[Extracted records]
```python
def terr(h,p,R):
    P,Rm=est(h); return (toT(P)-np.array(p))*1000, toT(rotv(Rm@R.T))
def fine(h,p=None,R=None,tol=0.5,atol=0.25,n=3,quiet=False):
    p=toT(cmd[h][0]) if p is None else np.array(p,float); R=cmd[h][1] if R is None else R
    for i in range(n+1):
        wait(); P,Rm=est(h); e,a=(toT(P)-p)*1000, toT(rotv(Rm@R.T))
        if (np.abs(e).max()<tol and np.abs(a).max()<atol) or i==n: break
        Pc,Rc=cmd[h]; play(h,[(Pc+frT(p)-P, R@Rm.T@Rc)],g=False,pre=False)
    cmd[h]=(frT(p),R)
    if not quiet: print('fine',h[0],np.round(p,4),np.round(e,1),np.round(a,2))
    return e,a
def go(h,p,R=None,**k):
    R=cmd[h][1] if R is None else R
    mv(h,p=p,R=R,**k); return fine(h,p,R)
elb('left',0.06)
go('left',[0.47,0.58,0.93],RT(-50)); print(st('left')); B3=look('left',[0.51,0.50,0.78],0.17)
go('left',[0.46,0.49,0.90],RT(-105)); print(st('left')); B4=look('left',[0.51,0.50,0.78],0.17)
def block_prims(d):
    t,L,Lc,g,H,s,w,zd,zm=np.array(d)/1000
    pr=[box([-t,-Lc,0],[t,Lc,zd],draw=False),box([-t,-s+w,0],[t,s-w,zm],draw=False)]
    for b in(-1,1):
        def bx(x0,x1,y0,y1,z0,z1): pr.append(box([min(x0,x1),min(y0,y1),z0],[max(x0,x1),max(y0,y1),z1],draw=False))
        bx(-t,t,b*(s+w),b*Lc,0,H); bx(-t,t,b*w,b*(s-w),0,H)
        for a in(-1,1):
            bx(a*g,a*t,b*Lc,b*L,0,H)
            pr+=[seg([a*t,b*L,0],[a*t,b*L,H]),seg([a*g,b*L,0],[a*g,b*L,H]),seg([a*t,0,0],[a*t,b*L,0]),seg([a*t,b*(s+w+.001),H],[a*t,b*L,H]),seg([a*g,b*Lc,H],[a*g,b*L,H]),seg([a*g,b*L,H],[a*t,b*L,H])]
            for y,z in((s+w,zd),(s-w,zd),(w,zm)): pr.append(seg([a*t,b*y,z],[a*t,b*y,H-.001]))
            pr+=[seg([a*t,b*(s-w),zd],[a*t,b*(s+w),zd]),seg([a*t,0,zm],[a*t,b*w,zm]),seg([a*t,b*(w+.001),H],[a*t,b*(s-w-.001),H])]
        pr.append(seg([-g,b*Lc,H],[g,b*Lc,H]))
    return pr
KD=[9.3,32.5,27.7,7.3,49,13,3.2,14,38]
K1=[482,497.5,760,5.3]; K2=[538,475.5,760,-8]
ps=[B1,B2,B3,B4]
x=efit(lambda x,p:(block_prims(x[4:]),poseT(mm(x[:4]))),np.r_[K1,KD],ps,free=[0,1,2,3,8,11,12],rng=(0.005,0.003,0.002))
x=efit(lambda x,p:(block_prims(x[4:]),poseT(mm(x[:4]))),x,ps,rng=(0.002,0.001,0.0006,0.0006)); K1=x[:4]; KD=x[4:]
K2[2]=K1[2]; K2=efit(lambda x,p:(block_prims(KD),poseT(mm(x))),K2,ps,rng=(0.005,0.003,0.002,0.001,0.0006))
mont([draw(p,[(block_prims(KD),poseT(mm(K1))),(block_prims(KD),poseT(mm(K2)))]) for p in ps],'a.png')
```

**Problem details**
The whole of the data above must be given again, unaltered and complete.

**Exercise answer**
```python
def terr(h,p,R):
    P,Rm=est(h); return (toT(P)-np.array(p))*1000, toT(rotv(Rm@R.T))
def fine(h,p=None,R=None,tol=0.5,atol=0.25,n=3,quiet=False):
    p=toT(cmd[h][0]) if p is None else np.array(p,float); R=cmd[h][1] if R is None else R
    for i in range(n+1):
        wait(); P,Rm=est(h); e,a=(toT(P)-p)*1000, toT(rotv(Rm@R.T))
        if (np.abs(e).max()<tol and np.abs(a).max()<atol) or i==n: break
        Pc,Rc=cmd[h]; play(h,[(Pc+frT(p)-P, R@Rm.T@Rc)],g=False,pre=False)
    cmd[h]=(frT(p),R)
    if not quiet: print('fine',h[0],np.round(p,4),np.round(e,1),np.round(a,2))
    return e,a
def go(h,p,R=None,**k):
    R=cmd[h][1] if R is None else R
    mv(h,p=p,R=R,**k); return fine(h,p,R)
elb('left',0.06)
go('left',[0.47,0.58,0.93],RT(-50)); print(st('left')); B3=look('left',[0.51,0.50,0.78],0.17)
go('left',[0.46,0.49,0.90],RT(-105)); print(st('left')); B4=look('left',[0.51,0.50,0.78],0.17)
def block_prims(d):
    t,L,Lc,g,H,s,w,zd,zm=np.array(d)/1000
    pr=[box([-t,-Lc,0],[t,Lc,zd],draw=False),box([-t,-s+w,0],[t,s-w,zm],draw=False)]
    for b in(-1,1):
        def bx(x0,x1,y0,y1,z0,z1): pr.append(box([min(x0,x1),min(y0,y1),z0],[max(x0,x1),max(y0,y1),z1],draw=False))
        bx(-t,t,b*(s+w),b*Lc,0,H); bx(-t,t,b*w,b*(s-w),0,H)
        for a in(-1,1):
            bx(a*g,a*t,b*Lc,b*L,0,H)
            pr+=[seg([a*t,b*L,0],[a*t,b*L,H]),seg([a*g,b*L,0],[a*g,b*L,H]),seg([a*t,0,0],[a*t,b*L,0]),seg([a*t,b*(s+w+.001),H],[a*t,b*L,H]),seg([a*g,b*Lc,H],[a*g,b*L,H]),seg([a*g,b*L,H],[a*t,b*L,H])]
            for y,z in((s+w,zd),(s-w,zd),(w,zm)): pr.append(seg([a*t,b*y,z],[a*t,b*y,H-.001]))
            pr+=[seg([a*t,b*(s-w),zd],[a*t,b*(s+w),zd]),seg([a*t,0,zm],[a*t,b*w,zm]),seg([a*t,b*(w+.001),H],[a*t,b*(s-w-.001),H])]
        pr.append(seg([-g,b*Lc,H],[g,b*Lc,H]))
    return pr
KD=[9.3,32.5,27.7,7.3,49,13,3.2,14,38]
K1=[482,497.5,760,5.3]; K2=[538,475.5,760,-8]
ps=[B1,B2,B3,B4]
x=efit(lambda x,p:(block_prims(x[4:]),poseT(mm(x[:4]))),np.r_[K1,KD],ps,free=[0,1,2,3,8,11,12],rng=(0.005,0.003,0.002))
x=efit(lambda x,p:(block_prims(x[4:]),poseT(mm(x[:4]))),x,ps,rng=(0.002,0.001,0.0006,0.0006)); K1=x[:4]; KD=x[4:]
K2[2]=K1[2]; K2=efit(lambda x,p:(block_prims(KD),poseT(mm(x))),K2,ps,rng=(0.005,0.003,0.002,0.001,0.0006))
mont([draw(p,[(block_prims(KD),poseT(mm(K1))),(block_prims(KD),poseT(mm(K2)))]) for p in ps],'a.png')
```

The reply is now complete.